Güneş doğuyordu. Birkaç saat içinde dükkanlar açılacak, pazar yerleri dolacak ve insanlar günlük koşuşturmalarına başlayacaklardı. Bu sırada ben önceki günü tekrar yaşayacaktım. Bugünün dünden, yarının bugünden hiçbir farkı olmayacaktı.
Dışarıda devam eden hayatın sesleri beni hayallere sürükleyecek, farkında olmadan umut  tekrar bütün benliğimi saracaktı. Sonra gerçeklik bir tokat gibi yüzüme çarptığındaysa aklımda aynı sorular yankılanıp duracak ve beni aynı tüketen döngüyle baş başa bırakacaktı.
Beni kurtarmaya gelen birileri olacak mı?
Nerede olduğumu bilen var mı?
Dahada önemlisi, dışarıda beni hatırlayan birileri var mı?
"Neden buradayım?" diye sormayı bırakmıştım. Merak ediyordum. Hem de ilk günkü kadar ama yanıtını asla alamamıştım. Merak duygum taze kalsa da bu sorunun cevabına duyduğum korku zamanla azalmış ve yok olmuştu. Artık bambaşka bir sorunun cevabına duyduğum korku vardı içimde.

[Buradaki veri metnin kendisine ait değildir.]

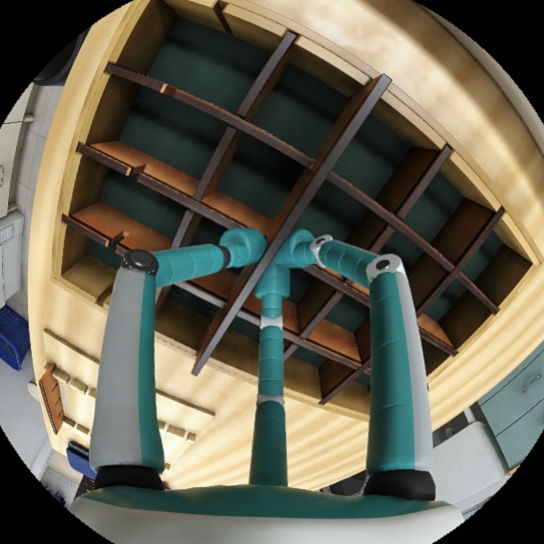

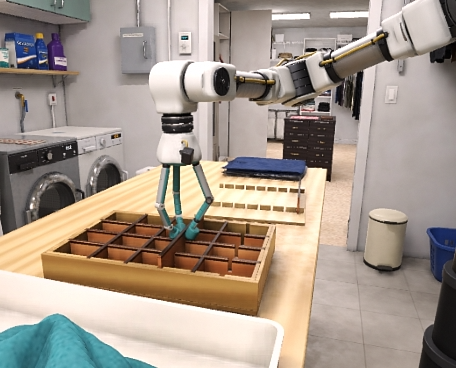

Derin bir nefes alıp ayağa kalktım. Biraz ilerimde duran ölü tarantuladan gözlerimi ayırmadan bacaklarımı esnettim. Bulunduğum zindan diğer yeraltı zindanlarından farklı olarak bir kulezindandı. Tek hücreden oluşuyordu o da kulenin tepesindeydi. Kulenin dışarıya açılan bir kapısı yoktu. Altındaki uzun tünellerden saraya bağlanıyordu. Bu şeyde büyük olasılıkla tünellere aitti. Gece yarısı tıslamalarını duyduğumda ve meşalenin zayıf ışığında devasa bacaklarını gördüğümde bütün kanım çekilmişti. Şimdi parçalanmış ve ezilmiş ölüsüne baktığımda yine bütün vücudum geriliyordu. Tekrar canlanacak ve bana saldıracak korkusuyla güneş doğana kadar gözlerimi üstünden çekememiştim.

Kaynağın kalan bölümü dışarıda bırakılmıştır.